Im Hintergrund war offensichtlich bereits an der Nachfolge von Maul gearbeitet worden, denn der Tura benannte seinen Ex-Spieler Martin Weiß als zukünftigen Trainer. Auch bei einem eventuellen Abstieg in die Bezirksliga.

Marlok weiß um die Schwierigkeit der Situation: "Wir schauen nur nach vorne. Wir haben uns darauf geeinigt, dass der Nachfolger die Mannschaft in den letzten Spielen kennenlernen kann. Wir wollen unbedingt noch einen Schub reinbringen."

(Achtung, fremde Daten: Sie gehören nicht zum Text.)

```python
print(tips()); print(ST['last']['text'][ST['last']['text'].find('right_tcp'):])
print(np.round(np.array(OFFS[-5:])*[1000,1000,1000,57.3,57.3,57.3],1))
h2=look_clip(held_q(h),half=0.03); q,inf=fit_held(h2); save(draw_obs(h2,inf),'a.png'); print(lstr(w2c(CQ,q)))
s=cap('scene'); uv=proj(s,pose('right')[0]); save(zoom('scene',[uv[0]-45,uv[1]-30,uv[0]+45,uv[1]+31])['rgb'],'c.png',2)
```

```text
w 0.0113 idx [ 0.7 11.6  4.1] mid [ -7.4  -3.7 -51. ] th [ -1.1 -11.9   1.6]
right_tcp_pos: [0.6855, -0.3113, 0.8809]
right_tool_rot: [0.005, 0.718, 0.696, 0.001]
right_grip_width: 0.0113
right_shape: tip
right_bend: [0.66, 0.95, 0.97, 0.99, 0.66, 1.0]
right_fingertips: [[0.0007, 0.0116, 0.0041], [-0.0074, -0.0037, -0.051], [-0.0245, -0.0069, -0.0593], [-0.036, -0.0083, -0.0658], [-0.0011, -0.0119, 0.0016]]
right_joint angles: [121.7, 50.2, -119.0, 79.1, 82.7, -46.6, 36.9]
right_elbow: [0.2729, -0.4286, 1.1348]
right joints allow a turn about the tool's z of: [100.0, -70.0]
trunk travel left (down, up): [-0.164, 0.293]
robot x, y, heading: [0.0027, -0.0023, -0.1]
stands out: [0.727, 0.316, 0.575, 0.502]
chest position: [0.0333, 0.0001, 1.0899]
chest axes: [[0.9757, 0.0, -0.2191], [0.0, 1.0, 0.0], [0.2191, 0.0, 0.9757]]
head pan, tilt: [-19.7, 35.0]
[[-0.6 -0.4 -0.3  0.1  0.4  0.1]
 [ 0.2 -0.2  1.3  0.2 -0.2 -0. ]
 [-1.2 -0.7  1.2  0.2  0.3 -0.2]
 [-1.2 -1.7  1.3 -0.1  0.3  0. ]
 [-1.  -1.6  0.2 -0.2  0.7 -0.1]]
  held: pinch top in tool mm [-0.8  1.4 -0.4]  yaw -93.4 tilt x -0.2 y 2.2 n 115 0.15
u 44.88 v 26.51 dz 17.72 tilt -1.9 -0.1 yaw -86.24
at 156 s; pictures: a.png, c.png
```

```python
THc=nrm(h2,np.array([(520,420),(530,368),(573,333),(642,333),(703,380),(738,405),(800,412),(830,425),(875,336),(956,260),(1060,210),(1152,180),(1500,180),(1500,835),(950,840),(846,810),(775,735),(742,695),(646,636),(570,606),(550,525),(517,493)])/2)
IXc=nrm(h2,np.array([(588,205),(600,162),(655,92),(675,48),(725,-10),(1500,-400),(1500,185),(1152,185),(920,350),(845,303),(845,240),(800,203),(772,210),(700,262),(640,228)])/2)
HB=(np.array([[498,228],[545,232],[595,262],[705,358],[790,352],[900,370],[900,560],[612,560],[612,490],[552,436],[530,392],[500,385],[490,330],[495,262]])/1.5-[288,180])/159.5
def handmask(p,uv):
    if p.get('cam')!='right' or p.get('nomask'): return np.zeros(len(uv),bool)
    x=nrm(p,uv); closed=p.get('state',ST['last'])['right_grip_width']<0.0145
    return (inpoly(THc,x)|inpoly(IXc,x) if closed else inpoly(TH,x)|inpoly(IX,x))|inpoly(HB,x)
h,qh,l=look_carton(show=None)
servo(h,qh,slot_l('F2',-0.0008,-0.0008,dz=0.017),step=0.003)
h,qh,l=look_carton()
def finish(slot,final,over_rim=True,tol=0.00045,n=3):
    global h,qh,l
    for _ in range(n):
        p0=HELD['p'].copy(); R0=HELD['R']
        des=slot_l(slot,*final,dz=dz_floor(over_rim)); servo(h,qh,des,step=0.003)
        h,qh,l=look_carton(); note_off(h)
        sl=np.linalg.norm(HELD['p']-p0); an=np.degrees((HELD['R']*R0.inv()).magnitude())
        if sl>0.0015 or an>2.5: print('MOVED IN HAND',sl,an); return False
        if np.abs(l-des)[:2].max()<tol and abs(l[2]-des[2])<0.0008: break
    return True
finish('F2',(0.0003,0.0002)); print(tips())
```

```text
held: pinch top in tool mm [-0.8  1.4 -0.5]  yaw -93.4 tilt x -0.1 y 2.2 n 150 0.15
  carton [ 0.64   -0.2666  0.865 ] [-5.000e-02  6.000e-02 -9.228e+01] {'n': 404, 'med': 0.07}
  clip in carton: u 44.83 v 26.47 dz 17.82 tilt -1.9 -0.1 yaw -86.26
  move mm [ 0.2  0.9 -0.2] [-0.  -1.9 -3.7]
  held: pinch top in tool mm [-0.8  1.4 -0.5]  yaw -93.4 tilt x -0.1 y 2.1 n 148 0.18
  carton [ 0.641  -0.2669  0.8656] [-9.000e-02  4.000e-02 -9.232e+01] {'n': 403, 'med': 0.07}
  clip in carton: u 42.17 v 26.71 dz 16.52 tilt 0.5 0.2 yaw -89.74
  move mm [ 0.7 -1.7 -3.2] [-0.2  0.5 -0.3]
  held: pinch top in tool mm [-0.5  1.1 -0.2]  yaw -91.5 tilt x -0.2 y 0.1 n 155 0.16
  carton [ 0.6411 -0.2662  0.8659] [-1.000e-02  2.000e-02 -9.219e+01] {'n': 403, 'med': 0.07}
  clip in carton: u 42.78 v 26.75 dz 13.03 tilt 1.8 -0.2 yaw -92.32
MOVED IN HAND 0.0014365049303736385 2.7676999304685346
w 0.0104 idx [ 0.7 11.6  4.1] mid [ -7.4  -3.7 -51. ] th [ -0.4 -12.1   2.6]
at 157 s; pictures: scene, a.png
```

Für Martin Weiß (35) "lief alles überraschend schnell". Er kennt den Tura aus dem Jahr 2009 als Spieler. Danach kickte er beim Landesligisten Öhringen und war dort drei Jahre Trainer. Als letztes wirkte er neun Monate als Co-Trainer bei der U23 des VfR Aalen. Beim Vierten Heimerdingen wird es für den Tura am Sonntag schwer. Der TSV hat noch die Chance auf Platz zwei, verlor aber am Wochenende mit 1:2 beim Abstiegs-Kandidaten Eltingen. Man kann gespannt sein, wie der Tura nach nur einem Training unter Weiß aufgestellt ist.

Der TSV Crailsheim belegt Rang zwei und hat damit noch gute Chancen aufzusteigen. Mit Schluchtern kommt allerdings ein ganz schwerer Gegner, die Gäste stellen nämlich die beste Mannschaft in der Rückrundentabelle.

Beim souveränen Tabellenführer TSV Ilshofen laufen die Vorbereitungen für die kommende Saison auf Hochtouren. Zum Trainerstab könnte auch Geza Taschner (bisher Co-Trainer in Untermünkheim) gehören. Gegen Löchgau kommt Thomas Wenzel nach seiner Rotsperre zurück, dafür ist Jochen Bartholomä verhindert. "Löchgau ist eine richtig gute Mannschaft, bei der man nicht genau weiß, was man bekommt", findet Ilshofens Spielertrainer Ralf Kettemann.

Für Viktoria Backnang wird es im Kampf um den Klassenerhalt nach dem torlosen Heimremis gegen Fellbach etwas enger. Deswegen muss und will die Mannschaft von Trainer Tim Böhringer nun dreifach punkten. Gelegenheit dazu gibt es für den Tabellenneunten am Sonntag. Um 15 Uhr treten die "Grünen" beim bereits etwas abgeschlagenen Schlusslicht SV Leingarten an. Im personellen Bereich kann Böhringer fast aus dem Vollen schöpfen.

Sonnenhof Großaspach II hat nach der deutlichen Niederlage in Löchgau etwas an Boden verloren. Gegen die abstiegsgefährdeten Kornwestheimer könnte vor heimischer Kulisse allerdings wieder ein Dreier gelingen.